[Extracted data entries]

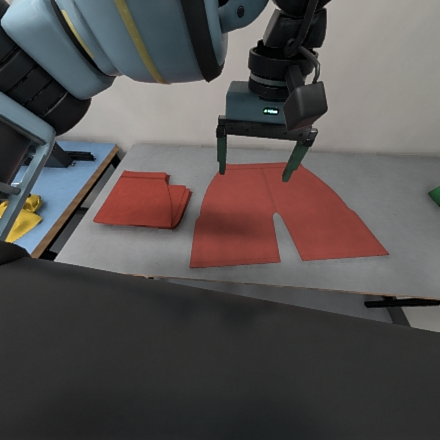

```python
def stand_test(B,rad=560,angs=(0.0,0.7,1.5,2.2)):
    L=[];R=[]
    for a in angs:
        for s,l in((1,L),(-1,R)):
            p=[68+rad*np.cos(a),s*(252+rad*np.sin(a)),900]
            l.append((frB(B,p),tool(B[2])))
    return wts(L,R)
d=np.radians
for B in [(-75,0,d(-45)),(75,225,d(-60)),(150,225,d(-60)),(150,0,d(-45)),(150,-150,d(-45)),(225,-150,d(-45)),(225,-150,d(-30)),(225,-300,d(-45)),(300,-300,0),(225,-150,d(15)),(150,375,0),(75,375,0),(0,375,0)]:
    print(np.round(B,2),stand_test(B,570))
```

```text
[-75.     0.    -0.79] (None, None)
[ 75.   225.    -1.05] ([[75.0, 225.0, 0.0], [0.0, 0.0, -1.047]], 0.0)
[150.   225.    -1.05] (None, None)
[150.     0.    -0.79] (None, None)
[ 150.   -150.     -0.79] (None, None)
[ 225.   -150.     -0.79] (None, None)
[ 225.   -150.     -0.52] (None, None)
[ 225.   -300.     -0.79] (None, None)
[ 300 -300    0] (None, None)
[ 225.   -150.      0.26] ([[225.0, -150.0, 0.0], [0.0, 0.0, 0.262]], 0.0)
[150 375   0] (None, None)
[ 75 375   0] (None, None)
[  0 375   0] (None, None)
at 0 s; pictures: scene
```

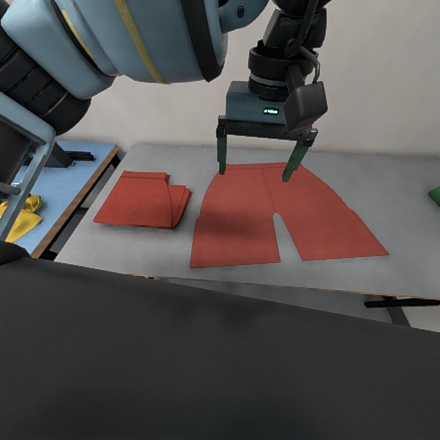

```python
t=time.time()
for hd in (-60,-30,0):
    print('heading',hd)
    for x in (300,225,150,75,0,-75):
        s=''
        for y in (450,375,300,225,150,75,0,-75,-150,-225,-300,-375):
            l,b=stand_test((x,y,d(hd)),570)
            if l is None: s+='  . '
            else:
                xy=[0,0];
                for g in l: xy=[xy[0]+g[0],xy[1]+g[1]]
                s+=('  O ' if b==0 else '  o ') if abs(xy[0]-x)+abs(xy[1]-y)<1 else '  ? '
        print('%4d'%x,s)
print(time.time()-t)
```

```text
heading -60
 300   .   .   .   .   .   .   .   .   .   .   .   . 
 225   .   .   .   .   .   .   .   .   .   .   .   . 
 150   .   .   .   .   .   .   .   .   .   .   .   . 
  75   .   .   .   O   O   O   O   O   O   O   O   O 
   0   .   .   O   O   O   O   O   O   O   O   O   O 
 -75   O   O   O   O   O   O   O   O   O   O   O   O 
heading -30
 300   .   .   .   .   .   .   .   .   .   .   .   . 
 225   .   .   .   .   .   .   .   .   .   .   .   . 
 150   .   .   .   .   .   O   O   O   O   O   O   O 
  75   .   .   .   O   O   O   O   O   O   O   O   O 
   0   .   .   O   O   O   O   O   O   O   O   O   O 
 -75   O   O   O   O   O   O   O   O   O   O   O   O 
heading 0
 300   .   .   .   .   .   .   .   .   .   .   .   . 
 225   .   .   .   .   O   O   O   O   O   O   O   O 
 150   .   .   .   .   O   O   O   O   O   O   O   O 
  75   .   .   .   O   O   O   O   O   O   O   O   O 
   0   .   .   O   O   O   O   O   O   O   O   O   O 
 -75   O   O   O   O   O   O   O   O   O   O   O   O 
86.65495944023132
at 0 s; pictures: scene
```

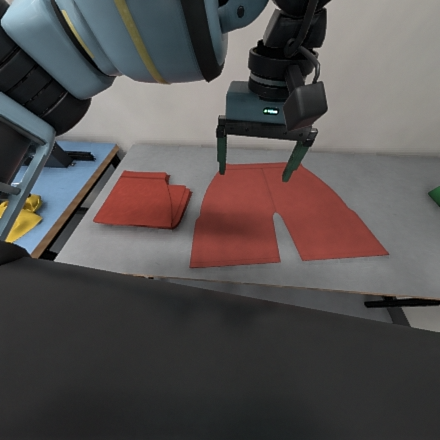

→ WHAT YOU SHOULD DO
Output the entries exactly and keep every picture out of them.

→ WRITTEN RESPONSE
```python
def stand_test(B,rad=560,angs=(0.0,0.7,1.5,2.2)):
    L=[];R=[]
    for a in angs:
        for s,l in((1,L),(-1,R)):
            p=[68+rad*np.cos(a),s*(252+rad*np.sin(a)),900]
            l.append((frB(B,p),tool(B[2])))
    return wts(L,R)
d=np.radians
for B in [(-75,0,d(-45)),(75,225,d(-60)),(150,225,d(-60)),(150,0,d(-45)),(150,-150,d(-45)),(225,-150,d(-45)),(225,-150,d(-30)),(225,-300,d(-45)),(300,-300,0),(225,-150,d(15)),(150,375,0),(75,375,0),(0,375,0)]:
    print(np.round(B,2),stand_test(B,570))
```

```text
[-75.     0.    -0.79] (None, None)
[ 75.   225.    -1.05] ([[75.0, 225.0, 0.0], [0.0, 0.0, -1.047]], 0.0)
[150.   225.    -1.05] (None, None)
[150.     0.    -0.79] (None, None)
[ 150.   -150.     -0.79] (None, None)
[ 225.   -150.     -0.79] (None, None)
[ 225.   -150.     -0.52] (None, None)
[ 225.   -300.     -0.79] (None, None)
[ 300 -300    0] (None, None)
[ 225.   -150.      0.26] ([[225.0, -150.0, 0.0], [0.0, 0.0, 0.262]], 0.0)
[150 375   0] (None, None)
[ 75 375   0] (None, None)
[  0 375   0] (None, None)
at 0 s; pictures: scene
```


```python
t=time.time()
for hd in (-60,-30,0):
    print('heading',hd)
    for x in (300,225,150,75,0,-75):
        s=''
        for y in (450,375,300,225,150,75,0,-75,-150,-225,-300,-375):
            l,b=stand_test((x,y,d(hd)),570)
            if l is None: s+='  . '
            else:
                xy=[0,0];
                for g in l: xy=[xy[0]+g[0],xy[1]+g[1]]
                s+=('  O ' if b==0 else '  o ') if abs(xy[0]-x)+abs(xy[1]-y)<1 else '  ? '
        print('%4d'%x,s)
print(time.time()-t)
```

```text
heading -60
 300   .   .   .   .   .   .   .   .   .   .   .   . 
 225   .   .   .   .   .   .   .   .   .   .   .   . 
 150   .   .   .   .   .   .   .   .   .   .   .   . 
  75   .   .   .   O   O   O   O   O   O   O   O   O 
   0   .   .   O   O   O   O   O   O   O   O   O   O 
 -75   O   O   O   O   O   O   O   O   O   O   O   O 
heading -30
 300   .   .   .   .   .   .   .   .   .   .   .   . 
 225   .   .   .   .   .   .   .   .   .   .   .   . 
 150   .   .   .   .   .   O   O   O   O   O   O   O 
  75   .   .   .   O   O   O   O   O   O   O   O   O 
   0   .   .   O   O   O   O   O   O   O   O   O   O 
 -75   O   O   O   O   O   O   O   O   O   O   O   O 
heading 0
 300   .   .   .   .   .   .   .   .   .   .   .   . 
 225   .   .   .   .   O   O   O   O   O   O   O   O 
 150   .   .   .   .   O   O   O   O   O   O   O   O 
  75   .   .   .   O   O   O   O   O   O   O   O   O 
   0   .   .   O   O   O   O   O   O   O   O   O   O 
 -75   O   O   O   O   O   O   O   O   O   O   O   O 
86.65495944023132
at 0 s; pictures: scene
```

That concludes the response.